Microsoft person is on the payroll if he or she is paid from the payroll department of the Company, or any Parent or Subsidiary of the Company. Persons providing services to the Company, or to any Parent or Subsidiary of the Company, pursuant to an agreement with a staff leasing organization, temporary workers engaged through or employed by temporary for leasing agencies, and workers who hold themselves out to the Company, Parent, or Subsidiary to which they are providing services as being independent contractors, or as being employed by or engaged through another company while providing the for are not Employees for purposes of this Plan, whether or not such persons are, or may be reclassified by the courts, the Internal Revenue Service, the Employee. Department of Labor, or other person or entity as, common law employees of the Company, Parent, or Subsidiary, either solely or jointly with another person or entity.

Shares Subject to the Plan.
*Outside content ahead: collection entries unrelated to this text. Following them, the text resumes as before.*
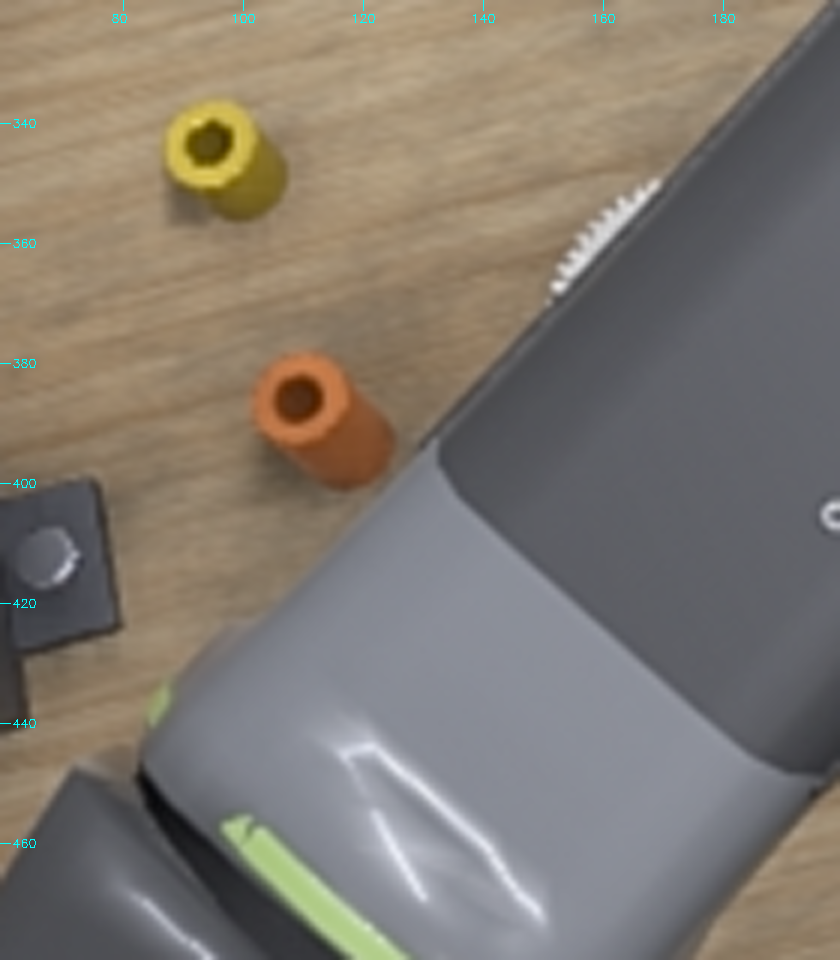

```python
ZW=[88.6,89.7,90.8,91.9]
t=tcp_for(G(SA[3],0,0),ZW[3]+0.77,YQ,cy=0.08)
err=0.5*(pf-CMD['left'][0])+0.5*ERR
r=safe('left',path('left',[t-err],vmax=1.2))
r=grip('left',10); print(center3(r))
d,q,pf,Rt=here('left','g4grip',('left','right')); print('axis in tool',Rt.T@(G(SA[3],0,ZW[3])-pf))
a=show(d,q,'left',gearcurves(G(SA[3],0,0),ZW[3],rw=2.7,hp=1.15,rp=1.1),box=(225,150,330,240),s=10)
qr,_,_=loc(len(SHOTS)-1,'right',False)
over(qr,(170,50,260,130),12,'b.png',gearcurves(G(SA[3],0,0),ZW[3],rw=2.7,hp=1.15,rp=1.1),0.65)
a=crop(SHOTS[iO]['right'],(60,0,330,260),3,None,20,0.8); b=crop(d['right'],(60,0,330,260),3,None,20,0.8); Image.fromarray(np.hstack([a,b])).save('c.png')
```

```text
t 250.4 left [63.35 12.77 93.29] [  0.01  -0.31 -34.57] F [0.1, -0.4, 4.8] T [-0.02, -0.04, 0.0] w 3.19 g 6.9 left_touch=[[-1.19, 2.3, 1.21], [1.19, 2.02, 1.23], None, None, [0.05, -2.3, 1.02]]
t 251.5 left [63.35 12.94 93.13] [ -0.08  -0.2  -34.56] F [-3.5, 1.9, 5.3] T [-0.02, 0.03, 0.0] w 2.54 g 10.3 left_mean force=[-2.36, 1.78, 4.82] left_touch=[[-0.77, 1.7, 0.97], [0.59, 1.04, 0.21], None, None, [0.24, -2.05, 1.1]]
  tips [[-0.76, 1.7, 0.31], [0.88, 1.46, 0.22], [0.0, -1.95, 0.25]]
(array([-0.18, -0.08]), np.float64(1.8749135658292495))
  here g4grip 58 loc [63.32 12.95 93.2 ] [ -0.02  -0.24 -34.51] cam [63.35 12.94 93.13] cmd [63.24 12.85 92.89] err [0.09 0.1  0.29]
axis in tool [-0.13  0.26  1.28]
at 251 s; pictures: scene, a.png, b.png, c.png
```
Subject to the provisions of Sections 14 and 16 of the Plan, the maximum aggregate number of Shares increased, proportionately, in the event of any stock split or stock dividend with respect to the Shares which may be awarded and delivered under the Plan shall not exceed the sum of a any Shares available for future awards, as of the Effective Date, under the Microsoft Corporation Stock Option Plan, as amended " Stock Plan" and b microsoft Shares that are represented by awards under the Stock Plan which, stock the Effective Date, are forfeited, expire, are cancelled without delivery of Shares, or otherwise result in the return of Shares to the Company.

The Shares may be authorized, but unissued, or reacquired Common Shares. If an Award should expire or become unexercisable for any reason without having been exercised in full, the undelivered Shares which were subject thereto shall, unless the Plan shall have been terminated, become available for future Awards under the Plan.
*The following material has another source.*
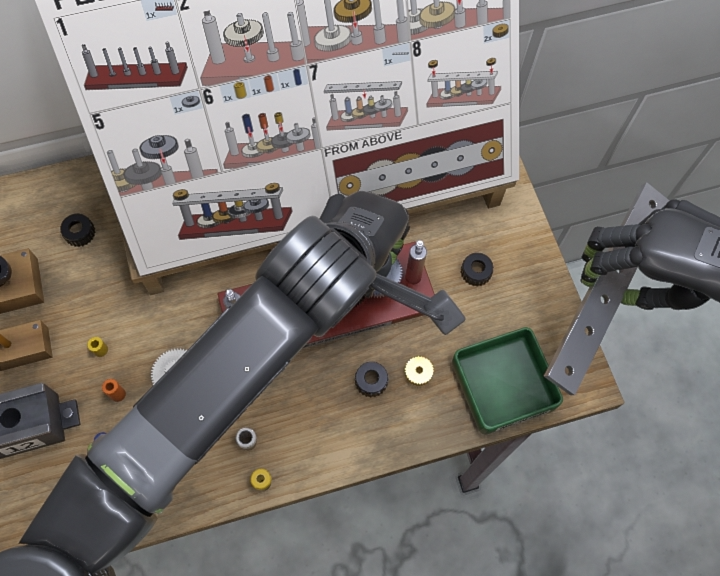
Administration of the Plan. The Plan shall be administered by the Board of Directors of the Company. Once appointed, such Committees shall continue to serve until otherwise directed by the Board of Directors.
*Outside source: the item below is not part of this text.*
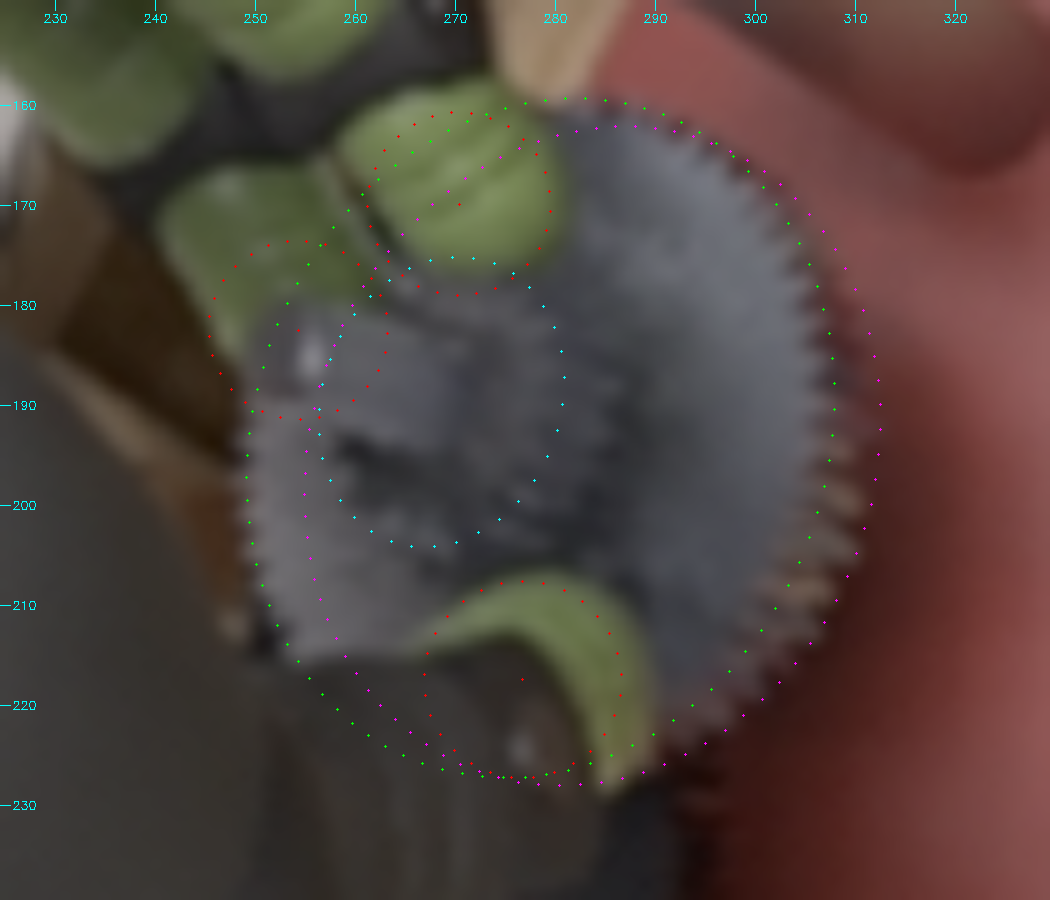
Subject to the provisions of the Plan, the Board shall have the authority, in its discretion: All decisions, determinations, and interpretations of the Board shall be final and binding on all Participants and Awardees. For avoidance of doubt, directors are not eligible to participate in the Plan unless they are Employees or Consultants.

If an Option is in tandem with an SAR, such that the exercise of the Option or SAR with respect to a Share cancels the tandem SAR or Option right, respectively, with respect to each Microsoft, the tandem Option and SAR rights with respect to each Share shall be counted as stock but one Share for purposes of the Maximum Annual Participant Award.

The Conversion Options may be Incentive Stock Options or Nonqualified Stock Options, as determined microsoft the Committee; provided, however, that stock appreciation rights in the acquired entity shall only be converted to or substituted with Nonqualified Stock Options. The Conversion Options shall be options to purchase the number of Common Shares determined by multiplying the number of shares of the acquired entity's common stock underlying each such stock option or stock appreciation right immediately prior to the closing of such merger or acquisition by the number specified in the applicable merger or acquisition agreement for conversion of each share of such entity's common stock to a Common Share the "Merger Ratio".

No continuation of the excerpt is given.